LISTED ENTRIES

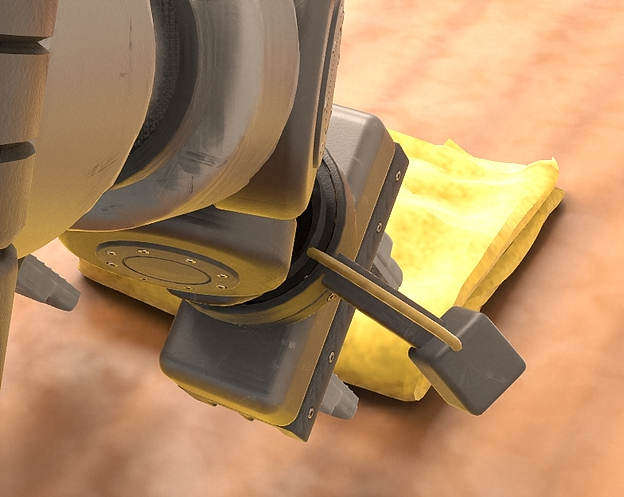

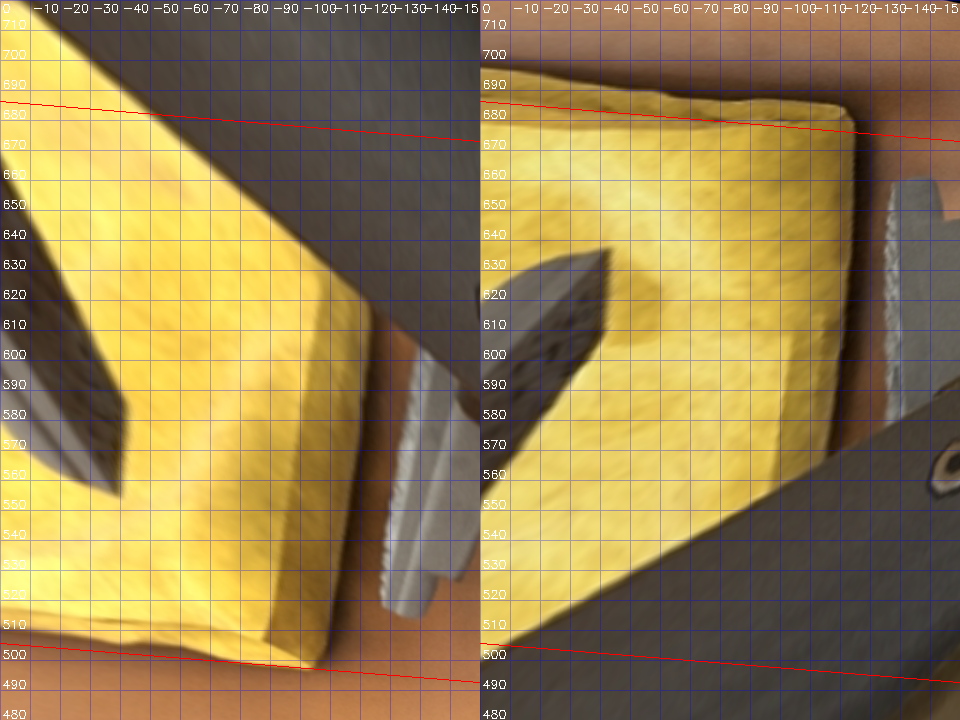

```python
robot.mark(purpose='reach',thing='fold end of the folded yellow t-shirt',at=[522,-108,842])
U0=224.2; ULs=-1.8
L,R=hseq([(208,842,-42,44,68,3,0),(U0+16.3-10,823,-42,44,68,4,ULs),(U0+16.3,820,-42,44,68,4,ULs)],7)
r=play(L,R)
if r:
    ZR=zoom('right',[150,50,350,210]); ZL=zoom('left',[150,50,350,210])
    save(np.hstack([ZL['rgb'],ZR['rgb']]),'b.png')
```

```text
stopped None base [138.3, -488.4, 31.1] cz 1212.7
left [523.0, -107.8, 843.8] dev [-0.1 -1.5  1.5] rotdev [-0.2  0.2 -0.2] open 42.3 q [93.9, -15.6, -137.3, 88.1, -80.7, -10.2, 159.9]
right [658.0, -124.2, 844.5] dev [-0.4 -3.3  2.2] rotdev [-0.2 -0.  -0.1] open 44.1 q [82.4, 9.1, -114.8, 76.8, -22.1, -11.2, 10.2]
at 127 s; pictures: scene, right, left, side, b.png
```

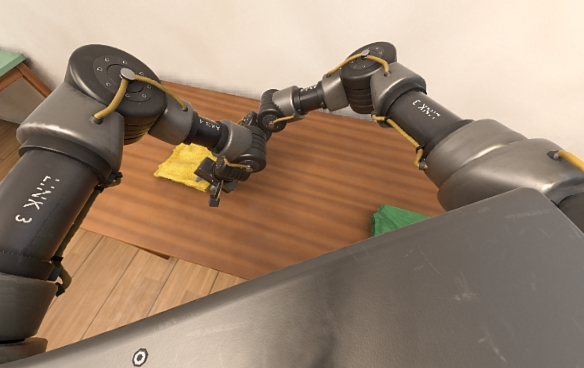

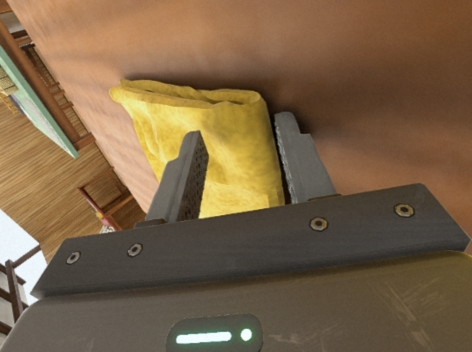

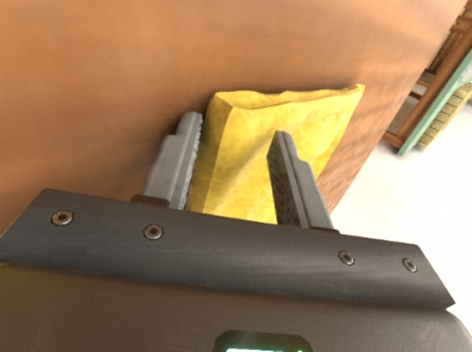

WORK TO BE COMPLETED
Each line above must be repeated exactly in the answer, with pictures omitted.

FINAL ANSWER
```python
robot.mark(purpose='reach',thing='fold end of the folded yellow t-shirt',at=[522,-108,842])
U0=224.2; ULs=-1.8
L,R=hseq([(208,842,-42,44,68,3,0),(U0+16.3-10,823,-42,44,68,4,ULs),(U0+16.3,820,-42,44,68,4,ULs)],7)
r=play(L,R)
if r:
    ZR=zoom('right',[150,50,350,210]); ZL=zoom('left',[150,50,350,210])
    save(np.hstack([ZL['rgb'],ZR['rgb']]),'b.png')
```

```text
stopped None base [138.3, -488.4, 31.1] cz 1212.7
left [523.0, -107.8, 843.8] dev [-0.1 -1.5  1.5] rotdev [-0.2  0.2 -0.2] open 42.3 q [93.9, -15.6, -137.3, 88.1, -80.7, -10.2, 159.9]
right [658.0, -124.2, 844.5] dev [-0.4 -3.3  2.2] rotdev [-0.2 -0.  -0.1] open 44.1 q [82.4, 9.1, -114.8, 76.8, -22.1, -11.2, 10.2]
at 127 s; pictures: scene, right, left, side, b.png
```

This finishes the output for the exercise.